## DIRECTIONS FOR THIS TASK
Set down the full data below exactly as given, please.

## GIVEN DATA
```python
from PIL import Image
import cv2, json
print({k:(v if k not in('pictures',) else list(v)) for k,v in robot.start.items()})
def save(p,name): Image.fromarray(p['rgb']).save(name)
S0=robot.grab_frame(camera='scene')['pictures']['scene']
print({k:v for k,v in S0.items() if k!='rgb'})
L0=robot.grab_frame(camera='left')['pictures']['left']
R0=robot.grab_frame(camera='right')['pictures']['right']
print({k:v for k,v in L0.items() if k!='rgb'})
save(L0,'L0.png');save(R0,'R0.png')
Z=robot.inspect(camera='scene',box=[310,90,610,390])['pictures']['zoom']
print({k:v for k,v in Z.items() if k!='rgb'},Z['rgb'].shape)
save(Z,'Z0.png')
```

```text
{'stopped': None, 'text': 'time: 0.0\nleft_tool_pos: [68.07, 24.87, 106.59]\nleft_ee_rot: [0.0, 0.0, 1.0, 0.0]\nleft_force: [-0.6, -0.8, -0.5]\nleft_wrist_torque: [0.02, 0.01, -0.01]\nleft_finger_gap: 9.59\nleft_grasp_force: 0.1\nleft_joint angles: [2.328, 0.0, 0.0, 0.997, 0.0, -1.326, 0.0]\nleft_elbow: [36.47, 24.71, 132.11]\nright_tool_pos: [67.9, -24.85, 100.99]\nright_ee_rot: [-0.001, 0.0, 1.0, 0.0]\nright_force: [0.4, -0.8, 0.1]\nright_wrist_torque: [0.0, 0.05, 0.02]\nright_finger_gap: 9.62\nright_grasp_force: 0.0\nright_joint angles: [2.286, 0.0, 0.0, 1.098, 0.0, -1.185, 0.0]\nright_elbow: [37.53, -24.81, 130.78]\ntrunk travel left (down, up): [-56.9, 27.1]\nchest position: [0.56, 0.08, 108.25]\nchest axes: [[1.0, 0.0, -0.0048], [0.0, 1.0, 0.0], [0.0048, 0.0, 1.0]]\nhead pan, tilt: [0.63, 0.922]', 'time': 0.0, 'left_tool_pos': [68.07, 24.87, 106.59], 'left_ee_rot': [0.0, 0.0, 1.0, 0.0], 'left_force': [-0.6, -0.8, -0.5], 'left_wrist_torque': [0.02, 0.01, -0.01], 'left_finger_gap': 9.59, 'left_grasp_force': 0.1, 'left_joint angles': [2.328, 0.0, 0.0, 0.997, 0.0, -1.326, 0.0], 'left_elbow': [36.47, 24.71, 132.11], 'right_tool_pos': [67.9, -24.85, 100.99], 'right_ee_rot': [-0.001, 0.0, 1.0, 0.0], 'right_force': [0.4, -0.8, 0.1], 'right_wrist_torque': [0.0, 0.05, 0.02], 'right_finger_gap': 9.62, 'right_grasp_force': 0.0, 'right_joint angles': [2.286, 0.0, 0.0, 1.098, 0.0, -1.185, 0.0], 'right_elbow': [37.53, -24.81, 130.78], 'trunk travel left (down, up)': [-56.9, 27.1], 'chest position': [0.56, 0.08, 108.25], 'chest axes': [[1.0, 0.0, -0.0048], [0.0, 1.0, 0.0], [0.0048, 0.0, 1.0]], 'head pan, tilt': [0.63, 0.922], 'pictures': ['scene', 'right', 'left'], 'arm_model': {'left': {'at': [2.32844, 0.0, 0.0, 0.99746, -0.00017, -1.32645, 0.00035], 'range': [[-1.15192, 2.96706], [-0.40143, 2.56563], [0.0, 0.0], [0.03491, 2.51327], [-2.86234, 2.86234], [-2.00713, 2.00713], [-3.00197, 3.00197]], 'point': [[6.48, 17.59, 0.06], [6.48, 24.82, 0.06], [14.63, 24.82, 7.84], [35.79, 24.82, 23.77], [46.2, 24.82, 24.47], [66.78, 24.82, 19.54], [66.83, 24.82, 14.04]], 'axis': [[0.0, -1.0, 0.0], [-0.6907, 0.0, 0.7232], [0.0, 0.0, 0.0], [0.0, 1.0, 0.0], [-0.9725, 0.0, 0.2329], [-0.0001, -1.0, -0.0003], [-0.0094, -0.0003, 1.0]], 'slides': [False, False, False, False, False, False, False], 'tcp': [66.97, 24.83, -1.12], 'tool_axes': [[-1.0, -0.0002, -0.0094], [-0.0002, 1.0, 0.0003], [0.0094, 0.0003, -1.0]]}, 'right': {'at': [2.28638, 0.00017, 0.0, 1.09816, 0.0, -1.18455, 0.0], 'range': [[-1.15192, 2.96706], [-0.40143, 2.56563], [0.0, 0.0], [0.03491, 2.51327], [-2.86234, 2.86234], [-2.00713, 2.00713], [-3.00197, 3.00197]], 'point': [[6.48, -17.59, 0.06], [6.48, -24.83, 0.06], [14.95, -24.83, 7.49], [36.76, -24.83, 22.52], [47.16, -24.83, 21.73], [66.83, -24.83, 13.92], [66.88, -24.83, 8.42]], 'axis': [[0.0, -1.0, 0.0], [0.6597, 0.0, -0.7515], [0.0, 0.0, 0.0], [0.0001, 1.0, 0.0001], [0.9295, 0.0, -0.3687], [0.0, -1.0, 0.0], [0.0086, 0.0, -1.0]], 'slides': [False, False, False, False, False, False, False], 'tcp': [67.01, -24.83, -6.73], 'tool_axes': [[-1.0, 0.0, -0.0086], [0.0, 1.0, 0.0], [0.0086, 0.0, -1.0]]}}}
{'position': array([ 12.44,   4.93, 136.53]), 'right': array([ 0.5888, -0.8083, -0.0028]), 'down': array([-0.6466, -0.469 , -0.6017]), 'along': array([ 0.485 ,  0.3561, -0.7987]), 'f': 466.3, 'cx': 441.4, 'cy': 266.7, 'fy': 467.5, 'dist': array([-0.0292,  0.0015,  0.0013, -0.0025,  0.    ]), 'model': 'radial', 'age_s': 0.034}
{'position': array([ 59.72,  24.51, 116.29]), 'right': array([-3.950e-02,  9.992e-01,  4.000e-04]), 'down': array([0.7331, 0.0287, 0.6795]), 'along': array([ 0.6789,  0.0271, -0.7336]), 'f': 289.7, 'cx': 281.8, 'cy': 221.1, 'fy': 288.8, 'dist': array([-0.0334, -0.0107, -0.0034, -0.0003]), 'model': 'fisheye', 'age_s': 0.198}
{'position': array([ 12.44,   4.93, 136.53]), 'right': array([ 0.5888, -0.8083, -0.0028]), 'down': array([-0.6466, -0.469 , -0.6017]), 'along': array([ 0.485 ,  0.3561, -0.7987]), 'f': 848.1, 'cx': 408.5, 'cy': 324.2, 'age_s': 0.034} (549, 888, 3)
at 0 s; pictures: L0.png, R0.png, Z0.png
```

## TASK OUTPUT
```python
from PIL import Image
import cv2, json
print({k:(v if k not in('pictures',) else list(v)) for k,v in robot.start.items()})
def save(p,name): Image.fromarray(p['rgb']).save(name)
S0=robot.grab_frame(camera='scene')['pictures']['scene']
print({k:v for k,v in S0.items() if k!='rgb'})
L0=robot.grab_frame(camera='left')['pictures']['left']
R0=robot.grab_frame(camera='right')['pictures']['right']
print({k:v for k,v in L0.items() if k!='rgb'})
save(L0,'L0.png');save(R0,'R0.png')
Z=robot.inspect(camera='scene',box=[310,90,610,390])['pictures']['zoom']
print({k:v for k,v in Z.items() if k!='rgb'},Z['rgb'].shape)
save(Z,'Z0.png')
```

```text
{'stopped': None, 'text': 'time: 0.0\nleft_tool_pos: [68.07, 24.87, 106.59]\nleft_ee_rot: [0.0, 0.0, 1.0, 0.0]\nleft_force: [-0.6, -0.8, -0.5]\nleft_wrist_torque: [0.02, 0.01, -0.01]\nleft_finger_gap: 9.59\nleft_grasp_force: 0.1\nleft_joint angles: [2.328, 0.0, 0.0, 0.997, 0.0, -1.326, 0.0]\nleft_elbow: [36.47, 24.71, 132.11]\nright_tool_pos: [67.9, -24.85, 100.99]\nright_ee_rot: [-0.001, 0.0, 1.0, 0.0]\nright_force: [0.4, -0.8, 0.1]\nright_wrist_torque: [0.0, 0.05, 0.02]\nright_finger_gap: 9.62\nright_grasp_force: 0.0\nright_joint angles: [2.286, 0.0, 0.0, 1.098, 0.0, -1.185, 0.0]\nright_elbow: [37.53, -24.81, 130.78]\ntrunk travel left (down, up): [-56.9, 27.1]\nchest position: [0.56, 0.08, 108.25]\nchest axes: [[1.0, 0.0, -0.0048], [0.0, 1.0, 0.0], [0.0048, 0.0, 1.0]]\nhead pan, tilt: [0.63, 0.922]', 'time': 0.0, 'left_tool_pos': [68.07, 24.87, 106.59], 'left_ee_rot': [0.0, 0.0, 1.0, 0.0], 'left_force': [-0.6, -0.8, -0.5], 'left_wrist_torque': [0.02, 0.01, -0.01], 'left_finger_gap': 9.59, 'left_grasp_force': 0.1, 'left_joint angles': [2.328, 0.0, 0.0, 0.997, 0.0, -1.326, 0.0], 'left_elbow': [36.47, 24.71, 132.11], 'right_tool_pos': [67.9, -24.85, 100.99], 'right_ee_rot': [-0.001, 0.0, 1.0, 0.0], 'right_force': [0.4, -0.8, 0.1], 'right_wrist_torque': [0.0, 0.05, 0.02], 'right_finger_gap': 9.62, 'right_grasp_force': 0.0, 'right_joint angles': [2.286, 0.0, 0.0, 1.098, 0.0, -1.185, 0.0], 'right_elbow': [37.53, -24.81, 130.78], 'trunk travel left (down, up)': [-56.9, 27.1], 'chest position': [0.56, 0.08, 108.25], 'chest axes': [[1.0, 0.0, -0.0048], [0.0, 1.0, 0.0], [0.0048, 0.0, 1.0]], 'head pan, tilt': [0.63, 0.922], 'pictures': ['scene', 'right', 'left'], 'arm_model': {'left': {'at': [2.32844, 0.0, 0.0, 0.99746, -0.00017, -1.32645, 0.00035], 'range': [[-1.15192, 2.96706], [-0.40143, 2.56563], [0.0, 0.0], [0.03491, 2.51327], [-2.86234, 2.86234], [-2.00713, 2.00713], [-3.00197, 3.00197]], 'point': [[6.48, 17.59, 0.06], [6.48, 24.82, 0.06], [14.63, 24.82, 7.84], [35.79, 24.82, 23.77], [46.2, 24.82, 24.47], [66.78, 24.82, 19.54], [66.83, 24.82, 14.04]], 'axis': [[0.0, -1.0, 0.0], [-0.6907, 0.0, 0.7232], [0.0, 0.0, 0.0], [0.0, 1.0, 0.0], [-0.9725, 0.0, 0.2329], [-0.0001, -1.0, -0.0003], [-0.0094, -0.0003, 1.0]], 'slides': [False, False, False, False, False, False, False], 'tcp': [66.97, 24.83, -1.12], 'tool_axes': [[-1.0, -0.0002, -0.0094], [-0.0002, 1.0, 0.0003], [0.0094, 0.0003, -1.0]]}, 'right': {'at': [2.28638, 0.00017, 0.0, 1.09816, 0.0, -1.18455, 0.0], 'range': [[-1.15192, 2.96706], [-0.40143, 2.56563], [0.0, 0.0], [0.03491, 2.51327], [-2.86234, 2.86234], [-2.00713, 2.00713], [-3.00197, 3.00197]], 'point': [[6.48, -17.59, 0.06], [6.48, -24.83, 0.06], [14.95, -24.83, 7.49], [36.76, -24.83, 22.52], [47.16, -24.83, 21.73], [66.83, -24.83, 13.92], [66.88, -24.83, 8.42]], 'axis': [[0.0, -1.0, 0.0], [0.6597, 0.0, -0.7515], [0.0, 0.0, 0.0], [0.0001, 1.0, 0.0001], [0.9295, 0.0, -0.3687], [0.0, -1.0, 0.0], [0.0086, 0.0, -1.0]], 'slides': [False, False, False, False, False, False, False], 'tcp': [67.01, -24.83, -6.73], 'tool_axes': [[-1.0, 0.0, -0.0086], [0.0, 1.0, 0.0], [0.0086, 0.0, -1.0]]}}}
{'position': array([ 12.44,   4.93, 136.53]), 'right': array([ 0.5888, -0.8083, -0.0028]), 'down': array([-0.6466, -0.469 , -0.6017]), 'along': array([ 0.485 ,  0.3561, -0.7987]), 'f': 466.3, 'cx': 441.4, 'cy': 266.7, 'fy': 467.5, 'dist': array([-0.0292,  0.0015,  0.0013, -0.0025,  0.    ]), 'model': 'radial', 'age_s': 0.034}
{'position': array([ 59.72,  24.51, 116.29]), 'right': array([-3.950e-02,  9.992e-01,  4.000e-04]), 'down': array([0.7331, 0.0287, 0.6795]), 'along': array([ 0.6789,  0.0271, -0.7336]), 'f': 289.7, 'cx': 281.8, 'cy': 221.1, 'fy': 288.8, 'dist': array([-0.0334, -0.0107, -0.0034, -0.0003]), 'model': 'fisheye', 'age_s': 0.198}
{'position': array([ 12.44,   4.93, 136.53]), 'right': array([ 0.5888, -0.8083, -0.0028]), 'down': array([-0.6466, -0.469 , -0.6017]), 'along': array([ 0.485 ,  0.3561, -0.7987]), 'f': 848.1, 'cx': 408.5, 'cy': 324.2, 'age_s': 0.034} (549, 888, 3)
at 0 s; pictures: L0.png, R0.png, Z0.png
```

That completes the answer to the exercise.